Although insulin is typically the only medical intervention needed, good food, exercise, and nutritional habits are also crucial.

Overall Dietary and Exercise Guidelines

The generally recognized dietary guidelines are as follows:8

  • Refined (processed) carbs should make up no more than 10% of your daily total.

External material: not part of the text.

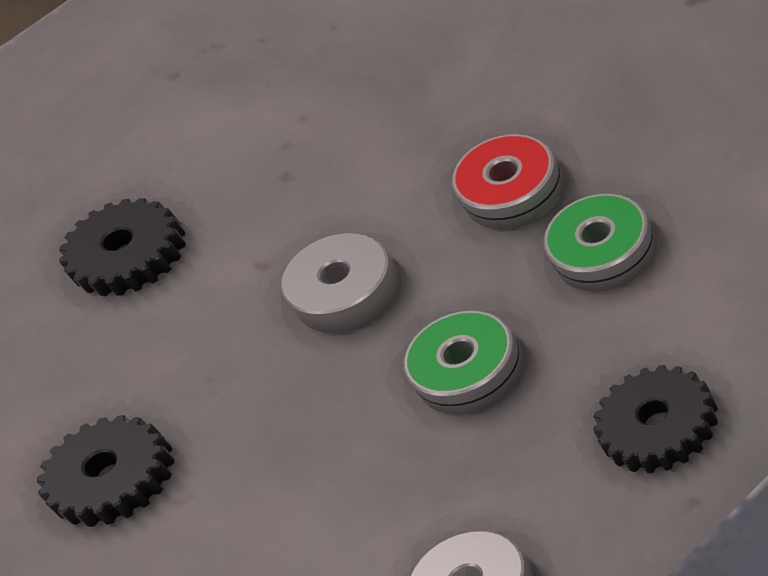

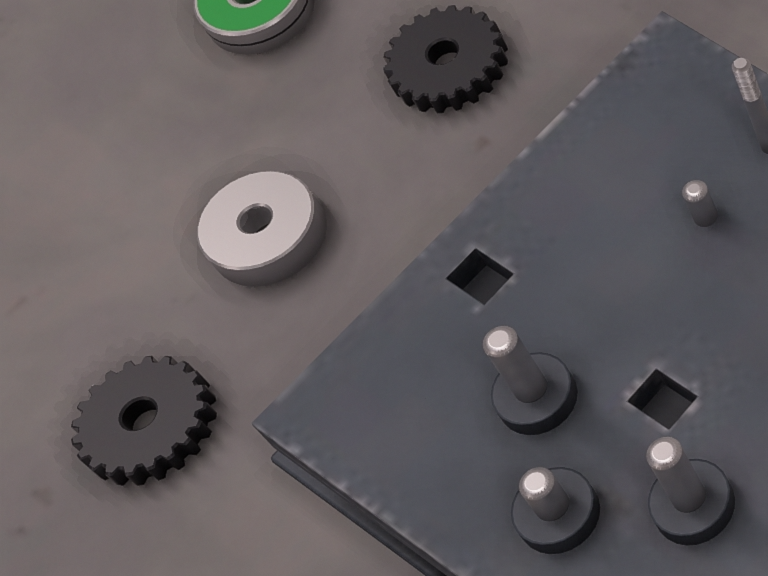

Fruit and whole, unprocessed foods provide complex carbs, which should make up between 50 and 55 percent of daily caloric intake.
  • About 30–35% of daily calories should come from healthy fats, which can be found in fresh vegetables, fish, poultry, lean meats, eggs, and dairy products.
  • About 10–15% of daily calories should come from lean, high-quality protein.
  • Snacks and meals should be had as often as feasible.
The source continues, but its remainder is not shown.